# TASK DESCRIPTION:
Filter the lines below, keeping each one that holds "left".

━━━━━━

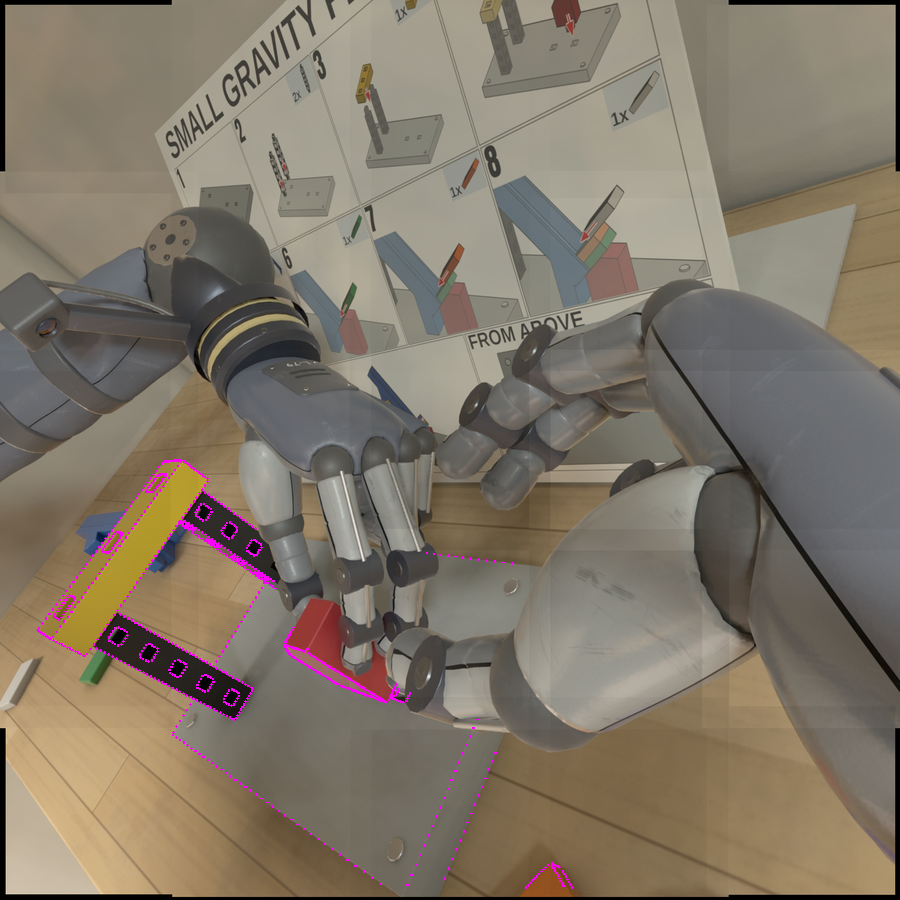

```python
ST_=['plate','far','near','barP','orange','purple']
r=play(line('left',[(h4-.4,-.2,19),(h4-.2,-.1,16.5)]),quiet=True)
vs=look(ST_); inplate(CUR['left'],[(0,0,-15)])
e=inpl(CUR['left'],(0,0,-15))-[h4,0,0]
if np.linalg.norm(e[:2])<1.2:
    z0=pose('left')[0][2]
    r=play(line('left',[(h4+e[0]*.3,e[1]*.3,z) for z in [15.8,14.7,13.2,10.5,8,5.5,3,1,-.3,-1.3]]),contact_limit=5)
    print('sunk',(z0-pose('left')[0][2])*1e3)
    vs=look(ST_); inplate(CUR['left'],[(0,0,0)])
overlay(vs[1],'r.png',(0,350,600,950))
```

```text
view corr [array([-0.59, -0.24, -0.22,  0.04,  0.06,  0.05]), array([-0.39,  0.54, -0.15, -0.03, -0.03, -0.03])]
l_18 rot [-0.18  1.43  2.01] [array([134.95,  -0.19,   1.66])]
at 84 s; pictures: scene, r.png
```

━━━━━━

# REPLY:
r=play(line('left',[(h4-.4,-.2,19),(h4-.2,-.1,16.5)]),quiet=True)
vs=look(ST_); inplate(CUR['left'],[(0,0,-15)])
e=inpl(CUR['left'],(0,0,-15))-[h4,0,0]
    z0=pose('left')[0][2]
    r=play(line('left',[(h4+e[0]*.3,e[1]*.3,z) for z in [15.8,14.7,13.2,10.5,8,5.5,3,1,-.3,-1.3]]),contact_limit=5)
    print('sunk',(z0-pose('left')[0][2])*1e3)
    vs=look(ST_); inplate(CUR['left'],[(0,0,0)])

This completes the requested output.